Building the consumer business was Kostin’s next priority. Vneshtorgbank nearly doubled its Moscow branch network, to 45, in the first half of last year and tried to jump-start its mortgage business with a team poached from Delta Credit, a Moscow boutique founded by the U.S. governmentbacked U.S. Russia Investment Fund. (Delta’s sister organization, DeltaBank, was bought by GE Consumer Finance in August for its Visa card business.)

Last year Kostin stepped up the pace of growth with acquisitions, beginning with Guta Bank. “For a fairly symbolic price, we picked up a good bank,” Kostin explained at a rare press conference following that deal last July. Analysts believe Vneshtorgbank has had to inject large sums to cover Guta’s liabilities, though.
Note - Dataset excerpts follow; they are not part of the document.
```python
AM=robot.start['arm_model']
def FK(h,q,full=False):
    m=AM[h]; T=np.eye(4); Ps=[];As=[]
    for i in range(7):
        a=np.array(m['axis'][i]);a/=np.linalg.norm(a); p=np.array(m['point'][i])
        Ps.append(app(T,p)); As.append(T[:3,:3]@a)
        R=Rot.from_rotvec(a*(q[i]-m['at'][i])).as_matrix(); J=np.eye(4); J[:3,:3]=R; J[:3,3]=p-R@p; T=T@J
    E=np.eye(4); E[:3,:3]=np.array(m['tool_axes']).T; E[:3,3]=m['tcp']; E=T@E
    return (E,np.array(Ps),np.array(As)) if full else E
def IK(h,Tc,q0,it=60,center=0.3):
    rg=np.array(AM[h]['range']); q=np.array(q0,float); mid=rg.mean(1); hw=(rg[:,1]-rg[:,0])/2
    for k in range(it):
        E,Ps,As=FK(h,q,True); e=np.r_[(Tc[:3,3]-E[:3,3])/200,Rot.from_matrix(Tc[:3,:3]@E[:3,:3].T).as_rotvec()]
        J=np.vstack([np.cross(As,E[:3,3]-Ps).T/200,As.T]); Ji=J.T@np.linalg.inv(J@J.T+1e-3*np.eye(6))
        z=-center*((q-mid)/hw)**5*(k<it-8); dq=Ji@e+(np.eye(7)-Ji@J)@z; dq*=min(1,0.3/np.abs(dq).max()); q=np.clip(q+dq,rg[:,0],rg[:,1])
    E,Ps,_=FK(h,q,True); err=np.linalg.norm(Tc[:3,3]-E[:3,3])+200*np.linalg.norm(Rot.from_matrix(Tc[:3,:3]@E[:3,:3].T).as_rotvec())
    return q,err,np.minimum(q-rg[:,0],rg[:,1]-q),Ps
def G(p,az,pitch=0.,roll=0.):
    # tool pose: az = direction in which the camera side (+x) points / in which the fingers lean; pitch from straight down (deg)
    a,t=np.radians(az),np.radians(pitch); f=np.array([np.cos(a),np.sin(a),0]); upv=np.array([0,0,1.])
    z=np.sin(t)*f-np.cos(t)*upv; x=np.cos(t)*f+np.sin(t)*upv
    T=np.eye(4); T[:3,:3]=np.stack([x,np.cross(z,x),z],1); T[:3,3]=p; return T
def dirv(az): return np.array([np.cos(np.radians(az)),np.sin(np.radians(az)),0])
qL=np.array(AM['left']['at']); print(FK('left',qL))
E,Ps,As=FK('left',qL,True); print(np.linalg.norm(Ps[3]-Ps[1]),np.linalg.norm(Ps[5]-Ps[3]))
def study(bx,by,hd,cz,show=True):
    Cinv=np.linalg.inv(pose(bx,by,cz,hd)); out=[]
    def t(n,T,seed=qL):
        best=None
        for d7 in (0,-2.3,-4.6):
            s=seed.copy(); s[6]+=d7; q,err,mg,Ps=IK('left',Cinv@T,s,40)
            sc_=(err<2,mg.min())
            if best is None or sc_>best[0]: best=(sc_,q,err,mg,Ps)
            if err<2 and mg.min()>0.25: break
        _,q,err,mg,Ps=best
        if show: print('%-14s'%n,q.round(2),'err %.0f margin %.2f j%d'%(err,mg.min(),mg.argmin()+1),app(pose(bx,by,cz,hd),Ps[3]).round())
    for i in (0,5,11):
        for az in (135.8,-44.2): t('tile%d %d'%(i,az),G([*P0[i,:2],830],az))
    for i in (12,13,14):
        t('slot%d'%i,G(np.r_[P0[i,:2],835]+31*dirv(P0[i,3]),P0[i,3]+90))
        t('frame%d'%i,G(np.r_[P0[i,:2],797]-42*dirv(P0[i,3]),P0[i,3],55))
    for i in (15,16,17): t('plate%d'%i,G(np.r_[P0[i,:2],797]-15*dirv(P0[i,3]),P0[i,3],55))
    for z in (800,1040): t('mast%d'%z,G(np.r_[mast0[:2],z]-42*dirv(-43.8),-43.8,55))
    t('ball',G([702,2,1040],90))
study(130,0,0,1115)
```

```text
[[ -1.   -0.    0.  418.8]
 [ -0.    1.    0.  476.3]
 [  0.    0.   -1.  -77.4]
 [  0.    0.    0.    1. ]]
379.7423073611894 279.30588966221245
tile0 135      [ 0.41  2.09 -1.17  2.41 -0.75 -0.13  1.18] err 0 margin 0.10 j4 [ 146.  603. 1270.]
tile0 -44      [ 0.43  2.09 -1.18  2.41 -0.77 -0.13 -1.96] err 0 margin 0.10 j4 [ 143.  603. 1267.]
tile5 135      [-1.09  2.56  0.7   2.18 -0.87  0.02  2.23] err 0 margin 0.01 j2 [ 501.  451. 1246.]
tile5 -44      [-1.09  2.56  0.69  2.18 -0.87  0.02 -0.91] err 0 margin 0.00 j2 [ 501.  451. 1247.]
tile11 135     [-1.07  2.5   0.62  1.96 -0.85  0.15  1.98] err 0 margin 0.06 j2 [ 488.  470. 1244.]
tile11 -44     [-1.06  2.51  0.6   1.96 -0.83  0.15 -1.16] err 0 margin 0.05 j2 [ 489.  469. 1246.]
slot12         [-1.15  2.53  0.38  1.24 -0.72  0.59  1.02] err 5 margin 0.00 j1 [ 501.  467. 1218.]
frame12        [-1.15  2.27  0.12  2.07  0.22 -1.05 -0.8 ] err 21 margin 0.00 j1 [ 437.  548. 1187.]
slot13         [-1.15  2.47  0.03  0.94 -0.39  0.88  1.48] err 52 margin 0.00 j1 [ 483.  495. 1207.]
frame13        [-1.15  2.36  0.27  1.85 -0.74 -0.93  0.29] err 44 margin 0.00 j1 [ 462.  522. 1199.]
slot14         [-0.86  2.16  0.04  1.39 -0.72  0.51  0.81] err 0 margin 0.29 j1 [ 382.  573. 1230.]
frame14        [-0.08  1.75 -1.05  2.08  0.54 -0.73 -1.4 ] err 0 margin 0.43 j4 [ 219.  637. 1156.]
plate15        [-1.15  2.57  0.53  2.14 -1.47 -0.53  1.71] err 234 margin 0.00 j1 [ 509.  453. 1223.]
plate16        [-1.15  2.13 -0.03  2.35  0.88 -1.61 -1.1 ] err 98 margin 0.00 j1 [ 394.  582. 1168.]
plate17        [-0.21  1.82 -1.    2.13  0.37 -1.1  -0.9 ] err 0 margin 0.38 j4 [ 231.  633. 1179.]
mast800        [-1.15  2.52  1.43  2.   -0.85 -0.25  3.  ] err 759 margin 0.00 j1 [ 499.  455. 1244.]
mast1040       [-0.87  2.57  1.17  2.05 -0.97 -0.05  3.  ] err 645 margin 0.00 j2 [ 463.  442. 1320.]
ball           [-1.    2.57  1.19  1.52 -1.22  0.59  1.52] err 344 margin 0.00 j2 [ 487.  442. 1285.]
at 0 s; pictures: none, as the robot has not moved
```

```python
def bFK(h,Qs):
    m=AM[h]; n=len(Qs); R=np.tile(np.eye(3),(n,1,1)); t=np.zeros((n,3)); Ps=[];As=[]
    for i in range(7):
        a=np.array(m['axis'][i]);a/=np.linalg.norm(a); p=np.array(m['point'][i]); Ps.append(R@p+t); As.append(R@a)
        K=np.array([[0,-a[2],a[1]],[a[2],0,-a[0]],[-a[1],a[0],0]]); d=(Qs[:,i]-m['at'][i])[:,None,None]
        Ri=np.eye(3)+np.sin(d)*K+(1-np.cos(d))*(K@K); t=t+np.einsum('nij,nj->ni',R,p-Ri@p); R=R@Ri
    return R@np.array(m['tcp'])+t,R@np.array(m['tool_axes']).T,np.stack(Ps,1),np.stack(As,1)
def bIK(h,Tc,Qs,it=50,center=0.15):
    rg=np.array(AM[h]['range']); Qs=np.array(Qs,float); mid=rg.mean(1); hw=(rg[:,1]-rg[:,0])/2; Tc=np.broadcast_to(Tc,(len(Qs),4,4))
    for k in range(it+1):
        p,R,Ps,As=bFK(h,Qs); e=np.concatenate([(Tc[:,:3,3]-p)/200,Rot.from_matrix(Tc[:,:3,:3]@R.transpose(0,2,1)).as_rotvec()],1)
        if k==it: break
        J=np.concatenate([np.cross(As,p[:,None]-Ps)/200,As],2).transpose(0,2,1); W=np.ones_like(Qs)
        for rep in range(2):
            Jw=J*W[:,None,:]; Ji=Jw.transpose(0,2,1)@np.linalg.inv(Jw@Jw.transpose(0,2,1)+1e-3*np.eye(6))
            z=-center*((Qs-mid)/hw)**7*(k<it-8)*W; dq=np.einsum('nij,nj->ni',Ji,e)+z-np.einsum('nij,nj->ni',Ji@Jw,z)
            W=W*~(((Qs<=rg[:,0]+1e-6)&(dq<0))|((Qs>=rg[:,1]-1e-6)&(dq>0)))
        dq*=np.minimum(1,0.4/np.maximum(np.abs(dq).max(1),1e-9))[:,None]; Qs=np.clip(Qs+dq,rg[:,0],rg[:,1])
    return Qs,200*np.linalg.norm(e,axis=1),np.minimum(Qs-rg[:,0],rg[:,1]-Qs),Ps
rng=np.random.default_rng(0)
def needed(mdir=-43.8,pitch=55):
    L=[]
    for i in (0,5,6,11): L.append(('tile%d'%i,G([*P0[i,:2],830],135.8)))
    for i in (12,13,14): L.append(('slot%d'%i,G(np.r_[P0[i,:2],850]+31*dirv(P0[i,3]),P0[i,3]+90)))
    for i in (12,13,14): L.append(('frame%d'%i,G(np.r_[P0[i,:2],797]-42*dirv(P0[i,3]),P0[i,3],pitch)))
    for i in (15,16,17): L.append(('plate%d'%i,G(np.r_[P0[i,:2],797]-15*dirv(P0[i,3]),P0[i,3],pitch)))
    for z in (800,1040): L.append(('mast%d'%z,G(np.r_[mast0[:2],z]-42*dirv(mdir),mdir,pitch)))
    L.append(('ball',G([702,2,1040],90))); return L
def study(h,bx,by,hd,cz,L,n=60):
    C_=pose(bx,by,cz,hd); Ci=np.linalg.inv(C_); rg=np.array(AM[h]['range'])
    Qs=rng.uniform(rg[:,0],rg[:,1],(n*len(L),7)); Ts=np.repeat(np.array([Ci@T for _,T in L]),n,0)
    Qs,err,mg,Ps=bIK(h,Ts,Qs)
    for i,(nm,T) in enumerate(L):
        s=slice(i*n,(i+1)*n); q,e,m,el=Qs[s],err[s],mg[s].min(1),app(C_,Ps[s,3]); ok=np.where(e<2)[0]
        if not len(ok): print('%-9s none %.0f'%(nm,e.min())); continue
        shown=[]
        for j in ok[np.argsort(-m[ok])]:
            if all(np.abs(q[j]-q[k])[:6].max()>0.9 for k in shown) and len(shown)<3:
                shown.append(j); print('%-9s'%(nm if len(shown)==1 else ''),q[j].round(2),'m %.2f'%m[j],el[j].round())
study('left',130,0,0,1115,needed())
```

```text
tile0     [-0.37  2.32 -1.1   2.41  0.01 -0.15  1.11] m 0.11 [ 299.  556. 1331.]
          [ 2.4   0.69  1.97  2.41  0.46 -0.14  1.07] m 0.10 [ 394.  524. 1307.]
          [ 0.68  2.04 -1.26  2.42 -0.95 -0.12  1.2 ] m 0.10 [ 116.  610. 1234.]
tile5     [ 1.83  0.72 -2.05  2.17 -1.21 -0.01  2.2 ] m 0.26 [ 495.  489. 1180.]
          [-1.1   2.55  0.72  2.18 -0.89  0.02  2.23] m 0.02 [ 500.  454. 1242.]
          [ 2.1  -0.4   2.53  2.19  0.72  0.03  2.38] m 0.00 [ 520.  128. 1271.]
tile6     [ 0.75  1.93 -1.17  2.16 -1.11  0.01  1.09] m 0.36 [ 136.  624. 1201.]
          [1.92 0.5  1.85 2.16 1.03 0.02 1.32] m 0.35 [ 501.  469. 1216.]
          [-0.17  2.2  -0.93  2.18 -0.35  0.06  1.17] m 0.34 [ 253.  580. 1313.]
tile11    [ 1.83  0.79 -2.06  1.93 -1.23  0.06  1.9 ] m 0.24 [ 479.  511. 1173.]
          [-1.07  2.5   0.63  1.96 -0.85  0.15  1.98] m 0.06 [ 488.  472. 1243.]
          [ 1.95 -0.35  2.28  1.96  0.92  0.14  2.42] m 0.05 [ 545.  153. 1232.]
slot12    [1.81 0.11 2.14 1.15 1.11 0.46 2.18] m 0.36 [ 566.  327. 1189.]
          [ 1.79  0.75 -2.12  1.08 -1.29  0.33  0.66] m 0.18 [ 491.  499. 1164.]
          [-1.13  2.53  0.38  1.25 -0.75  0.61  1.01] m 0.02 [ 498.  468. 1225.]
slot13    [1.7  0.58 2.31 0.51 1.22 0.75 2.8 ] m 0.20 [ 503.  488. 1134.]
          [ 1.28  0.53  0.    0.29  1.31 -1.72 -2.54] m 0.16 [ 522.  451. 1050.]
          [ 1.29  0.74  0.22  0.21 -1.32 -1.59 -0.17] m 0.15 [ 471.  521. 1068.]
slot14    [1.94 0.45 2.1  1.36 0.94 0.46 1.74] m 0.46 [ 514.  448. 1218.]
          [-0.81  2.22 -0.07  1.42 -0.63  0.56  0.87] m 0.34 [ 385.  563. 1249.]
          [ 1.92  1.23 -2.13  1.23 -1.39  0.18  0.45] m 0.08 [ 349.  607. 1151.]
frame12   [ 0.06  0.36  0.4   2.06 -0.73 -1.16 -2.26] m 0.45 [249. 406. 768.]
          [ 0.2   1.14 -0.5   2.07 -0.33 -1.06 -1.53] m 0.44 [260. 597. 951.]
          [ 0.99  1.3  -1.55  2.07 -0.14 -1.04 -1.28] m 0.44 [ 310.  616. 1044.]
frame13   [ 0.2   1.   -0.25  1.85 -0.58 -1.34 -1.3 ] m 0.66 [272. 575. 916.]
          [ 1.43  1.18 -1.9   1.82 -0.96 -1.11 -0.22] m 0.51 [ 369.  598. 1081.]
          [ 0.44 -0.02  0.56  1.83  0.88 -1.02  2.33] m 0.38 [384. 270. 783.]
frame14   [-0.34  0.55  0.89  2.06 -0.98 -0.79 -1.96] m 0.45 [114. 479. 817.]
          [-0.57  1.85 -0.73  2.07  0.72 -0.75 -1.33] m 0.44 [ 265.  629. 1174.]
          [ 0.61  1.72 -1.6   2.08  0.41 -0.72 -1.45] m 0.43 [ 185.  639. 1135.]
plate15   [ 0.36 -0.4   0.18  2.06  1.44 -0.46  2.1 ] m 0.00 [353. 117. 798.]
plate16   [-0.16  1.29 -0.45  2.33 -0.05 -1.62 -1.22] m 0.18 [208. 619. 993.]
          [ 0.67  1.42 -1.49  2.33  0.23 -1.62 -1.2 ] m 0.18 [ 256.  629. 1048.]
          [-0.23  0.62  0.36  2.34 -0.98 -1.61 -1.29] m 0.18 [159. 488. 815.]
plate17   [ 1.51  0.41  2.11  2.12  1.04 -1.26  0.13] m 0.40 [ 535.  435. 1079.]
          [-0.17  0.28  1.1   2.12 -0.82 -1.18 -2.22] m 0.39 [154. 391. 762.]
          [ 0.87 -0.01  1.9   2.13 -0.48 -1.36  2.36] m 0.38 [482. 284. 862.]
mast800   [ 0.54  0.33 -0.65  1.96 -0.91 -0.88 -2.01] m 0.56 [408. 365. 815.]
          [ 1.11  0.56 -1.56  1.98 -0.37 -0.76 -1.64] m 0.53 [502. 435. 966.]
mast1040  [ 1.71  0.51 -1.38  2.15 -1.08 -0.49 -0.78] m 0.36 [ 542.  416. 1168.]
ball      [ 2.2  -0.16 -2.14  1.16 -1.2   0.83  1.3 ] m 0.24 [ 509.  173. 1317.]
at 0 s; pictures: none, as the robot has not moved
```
Kostin still has to show that he can manage growth and turn his bank into a genuine national champion able to compete with the strongest commercial rivals. Some analysts and competitors question his capacity to do so.

Analyst Hainsworth notes that Vneshtorgbank has written few mortgages since the Delta Credit team arrived in late 2003, ceding early leadership in the field to Raiffeisenbank. “The problem with Vneshtorgbank isn’t the top management,” he says. “It’s the middle management that can’t implement top management’s big initiatives.”

Rutkovsky of Rating pours cold water on another of Kostin’s projects: a plan to offer $1 billion in credit to small and midsize businesses, which Kostin announced in January 2004 after one of his periodic meetings with Putin. “A state monster like Vneshtorgbank doesn’t have the flexibility or the culture to give credit to small business in this country,” he says. “They live in parallel universes.”

Vneshtorgbank’s costs, which grew 27 percent year-on-year in the first half of 2004 after a 49 percent jump in 2003, also could be cause for concern. (In a terse statement the bank attributed the increase to “growing staff costs and intensification of its activities.”)

Notwithstanding the doubters, Vneshtorgbank has gained plenty of momentum. The government and the central bank plainly want its role to grow, and grow fast, and Kostin has demonstrated the acumen to lead the bank in a commercial fashion. By contrast, the willingness of his oligarch rivals -- immersed in other high-margin businesses ranging from commodities to cell phones -- to defend their banking franchises is in question. Speculation is rife that some of Russia’s commercial banks will sell out to foreign institutions like UniCredito Italiano or Citigroup.

All of which leaves Kostin in an enviable position, as even a senior executive at one leading private sector bank acknowledges. “My niece graduated from university this spring and asked me where she should go to work,” he relates. “I told her Vneshtorgbank.”